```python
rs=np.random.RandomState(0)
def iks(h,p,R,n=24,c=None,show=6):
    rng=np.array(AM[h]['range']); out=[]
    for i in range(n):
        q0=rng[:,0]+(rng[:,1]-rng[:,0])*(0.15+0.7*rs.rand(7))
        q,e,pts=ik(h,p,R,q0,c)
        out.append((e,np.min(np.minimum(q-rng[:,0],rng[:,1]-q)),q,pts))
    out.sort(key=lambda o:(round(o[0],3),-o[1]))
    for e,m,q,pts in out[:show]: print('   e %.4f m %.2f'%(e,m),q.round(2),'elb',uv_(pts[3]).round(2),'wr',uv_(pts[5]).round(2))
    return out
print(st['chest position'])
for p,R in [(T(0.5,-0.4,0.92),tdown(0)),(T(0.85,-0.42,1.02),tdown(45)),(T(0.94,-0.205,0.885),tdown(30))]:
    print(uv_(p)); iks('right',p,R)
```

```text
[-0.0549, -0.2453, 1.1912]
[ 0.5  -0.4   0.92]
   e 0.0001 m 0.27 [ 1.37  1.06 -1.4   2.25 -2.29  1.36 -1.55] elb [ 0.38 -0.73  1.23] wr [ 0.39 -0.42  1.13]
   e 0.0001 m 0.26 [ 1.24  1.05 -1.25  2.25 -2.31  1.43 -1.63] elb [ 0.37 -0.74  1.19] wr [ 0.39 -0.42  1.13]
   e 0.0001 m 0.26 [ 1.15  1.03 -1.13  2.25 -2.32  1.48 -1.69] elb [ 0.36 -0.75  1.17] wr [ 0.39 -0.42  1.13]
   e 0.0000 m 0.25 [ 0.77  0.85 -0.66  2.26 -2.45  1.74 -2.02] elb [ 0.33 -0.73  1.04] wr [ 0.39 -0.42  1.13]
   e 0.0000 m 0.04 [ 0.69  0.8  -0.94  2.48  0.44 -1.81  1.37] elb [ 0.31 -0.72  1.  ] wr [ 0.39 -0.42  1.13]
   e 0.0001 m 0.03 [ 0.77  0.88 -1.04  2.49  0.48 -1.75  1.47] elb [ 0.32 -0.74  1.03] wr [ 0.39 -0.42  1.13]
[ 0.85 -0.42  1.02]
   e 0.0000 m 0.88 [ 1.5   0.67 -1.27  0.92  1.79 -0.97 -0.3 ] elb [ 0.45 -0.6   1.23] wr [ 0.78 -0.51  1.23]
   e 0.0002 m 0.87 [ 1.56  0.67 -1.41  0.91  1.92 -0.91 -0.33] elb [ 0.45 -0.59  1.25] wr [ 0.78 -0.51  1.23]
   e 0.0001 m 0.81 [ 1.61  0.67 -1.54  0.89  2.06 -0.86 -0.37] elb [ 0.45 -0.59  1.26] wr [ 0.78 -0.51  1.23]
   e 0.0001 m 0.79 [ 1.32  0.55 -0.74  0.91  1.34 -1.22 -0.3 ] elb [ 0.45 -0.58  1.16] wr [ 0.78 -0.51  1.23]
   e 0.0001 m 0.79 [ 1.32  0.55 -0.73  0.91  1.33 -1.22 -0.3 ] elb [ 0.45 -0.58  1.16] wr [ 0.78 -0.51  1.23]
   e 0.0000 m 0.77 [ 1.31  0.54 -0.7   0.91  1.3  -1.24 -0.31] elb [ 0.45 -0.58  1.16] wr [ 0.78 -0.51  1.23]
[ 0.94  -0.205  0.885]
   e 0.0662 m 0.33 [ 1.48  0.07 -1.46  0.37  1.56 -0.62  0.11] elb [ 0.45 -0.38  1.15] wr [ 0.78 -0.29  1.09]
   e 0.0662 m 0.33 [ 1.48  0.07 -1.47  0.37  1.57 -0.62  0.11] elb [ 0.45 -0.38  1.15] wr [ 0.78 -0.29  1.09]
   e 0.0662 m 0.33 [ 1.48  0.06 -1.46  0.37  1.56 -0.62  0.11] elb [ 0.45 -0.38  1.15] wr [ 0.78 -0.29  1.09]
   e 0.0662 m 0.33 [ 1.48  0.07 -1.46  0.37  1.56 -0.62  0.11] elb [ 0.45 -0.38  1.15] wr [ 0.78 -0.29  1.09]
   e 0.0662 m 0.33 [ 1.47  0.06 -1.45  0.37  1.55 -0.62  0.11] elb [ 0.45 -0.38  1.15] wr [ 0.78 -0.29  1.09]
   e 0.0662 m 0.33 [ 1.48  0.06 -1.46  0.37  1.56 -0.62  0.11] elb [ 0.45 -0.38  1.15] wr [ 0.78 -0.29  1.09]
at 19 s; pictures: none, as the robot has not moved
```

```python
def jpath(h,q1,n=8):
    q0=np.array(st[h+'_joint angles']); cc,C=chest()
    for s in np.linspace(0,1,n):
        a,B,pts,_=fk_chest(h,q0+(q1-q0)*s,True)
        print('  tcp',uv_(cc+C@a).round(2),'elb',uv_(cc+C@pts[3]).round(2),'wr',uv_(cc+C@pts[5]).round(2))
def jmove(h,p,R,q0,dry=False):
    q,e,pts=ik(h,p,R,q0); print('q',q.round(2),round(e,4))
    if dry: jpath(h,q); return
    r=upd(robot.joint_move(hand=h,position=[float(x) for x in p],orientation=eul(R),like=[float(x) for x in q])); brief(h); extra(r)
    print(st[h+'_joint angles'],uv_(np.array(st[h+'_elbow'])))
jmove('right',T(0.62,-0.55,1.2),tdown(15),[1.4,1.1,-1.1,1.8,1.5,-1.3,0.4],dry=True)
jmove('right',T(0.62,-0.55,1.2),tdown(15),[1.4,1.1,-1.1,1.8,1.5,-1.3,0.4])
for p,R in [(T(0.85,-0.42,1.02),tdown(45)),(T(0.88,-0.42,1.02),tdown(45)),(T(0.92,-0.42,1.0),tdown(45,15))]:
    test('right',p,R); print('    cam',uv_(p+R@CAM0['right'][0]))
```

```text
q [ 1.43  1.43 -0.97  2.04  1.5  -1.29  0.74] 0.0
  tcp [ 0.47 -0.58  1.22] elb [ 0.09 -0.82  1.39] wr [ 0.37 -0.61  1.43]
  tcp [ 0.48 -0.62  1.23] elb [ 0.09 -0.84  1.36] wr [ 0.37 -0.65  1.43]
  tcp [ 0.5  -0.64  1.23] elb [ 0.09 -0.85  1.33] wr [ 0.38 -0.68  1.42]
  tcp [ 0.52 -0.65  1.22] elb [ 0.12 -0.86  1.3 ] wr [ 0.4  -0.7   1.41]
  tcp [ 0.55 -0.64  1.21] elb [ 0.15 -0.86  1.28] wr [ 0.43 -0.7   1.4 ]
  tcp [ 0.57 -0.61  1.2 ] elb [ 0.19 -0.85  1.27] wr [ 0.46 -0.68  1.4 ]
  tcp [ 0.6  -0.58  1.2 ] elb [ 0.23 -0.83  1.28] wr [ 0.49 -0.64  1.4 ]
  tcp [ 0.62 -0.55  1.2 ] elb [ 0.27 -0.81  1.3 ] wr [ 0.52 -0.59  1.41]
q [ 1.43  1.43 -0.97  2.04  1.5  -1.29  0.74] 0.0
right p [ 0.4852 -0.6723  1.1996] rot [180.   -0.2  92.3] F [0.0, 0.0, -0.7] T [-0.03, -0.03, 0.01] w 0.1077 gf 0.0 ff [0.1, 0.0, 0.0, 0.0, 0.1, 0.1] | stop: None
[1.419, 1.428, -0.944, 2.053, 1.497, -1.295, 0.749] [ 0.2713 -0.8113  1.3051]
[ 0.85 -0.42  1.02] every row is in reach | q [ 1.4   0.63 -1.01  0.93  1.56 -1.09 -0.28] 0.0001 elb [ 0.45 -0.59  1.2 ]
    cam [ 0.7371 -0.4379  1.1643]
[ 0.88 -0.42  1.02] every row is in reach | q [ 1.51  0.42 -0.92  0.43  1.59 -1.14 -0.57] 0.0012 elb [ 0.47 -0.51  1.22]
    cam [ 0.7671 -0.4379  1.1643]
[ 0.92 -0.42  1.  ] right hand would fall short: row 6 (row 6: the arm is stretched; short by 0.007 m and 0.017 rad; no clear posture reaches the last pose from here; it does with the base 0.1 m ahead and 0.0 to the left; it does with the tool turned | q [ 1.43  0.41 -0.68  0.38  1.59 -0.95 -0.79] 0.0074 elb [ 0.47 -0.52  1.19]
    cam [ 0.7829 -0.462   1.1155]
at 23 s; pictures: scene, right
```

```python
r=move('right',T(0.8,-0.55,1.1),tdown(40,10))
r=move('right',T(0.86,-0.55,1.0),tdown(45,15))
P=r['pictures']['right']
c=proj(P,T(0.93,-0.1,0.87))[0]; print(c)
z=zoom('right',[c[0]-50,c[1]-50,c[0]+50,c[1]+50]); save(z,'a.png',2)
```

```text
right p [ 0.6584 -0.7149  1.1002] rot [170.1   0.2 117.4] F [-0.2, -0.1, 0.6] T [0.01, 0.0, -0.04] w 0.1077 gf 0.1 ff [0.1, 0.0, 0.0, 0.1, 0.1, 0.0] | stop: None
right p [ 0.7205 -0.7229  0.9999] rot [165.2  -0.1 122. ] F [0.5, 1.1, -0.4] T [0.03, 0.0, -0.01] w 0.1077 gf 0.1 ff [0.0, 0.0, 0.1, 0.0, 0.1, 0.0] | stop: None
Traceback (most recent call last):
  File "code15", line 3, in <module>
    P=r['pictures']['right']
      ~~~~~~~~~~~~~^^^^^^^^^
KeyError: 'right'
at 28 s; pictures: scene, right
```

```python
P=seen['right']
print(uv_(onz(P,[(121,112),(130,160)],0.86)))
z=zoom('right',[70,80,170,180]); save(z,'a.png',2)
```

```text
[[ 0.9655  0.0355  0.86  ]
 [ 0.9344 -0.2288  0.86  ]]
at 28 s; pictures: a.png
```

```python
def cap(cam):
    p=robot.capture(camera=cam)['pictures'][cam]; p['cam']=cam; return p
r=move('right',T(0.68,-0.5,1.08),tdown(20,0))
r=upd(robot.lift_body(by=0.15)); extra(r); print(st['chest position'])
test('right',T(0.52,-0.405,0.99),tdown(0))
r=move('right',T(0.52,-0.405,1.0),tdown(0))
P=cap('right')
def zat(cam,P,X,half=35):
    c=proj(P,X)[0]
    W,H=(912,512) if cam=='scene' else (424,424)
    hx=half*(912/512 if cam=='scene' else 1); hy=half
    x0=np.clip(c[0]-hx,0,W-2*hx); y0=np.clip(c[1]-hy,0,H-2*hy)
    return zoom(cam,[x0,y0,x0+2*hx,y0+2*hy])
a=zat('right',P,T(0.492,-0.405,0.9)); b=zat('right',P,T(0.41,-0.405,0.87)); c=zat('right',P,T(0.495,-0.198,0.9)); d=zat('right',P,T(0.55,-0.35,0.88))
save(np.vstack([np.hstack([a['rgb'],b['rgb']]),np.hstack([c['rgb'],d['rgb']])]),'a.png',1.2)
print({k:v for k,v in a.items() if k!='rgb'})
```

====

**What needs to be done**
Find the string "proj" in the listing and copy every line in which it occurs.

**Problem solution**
c=proj(P,T(0.93,-0.1,0.87))[0]; print(c)
    c=proj(P,X)[0]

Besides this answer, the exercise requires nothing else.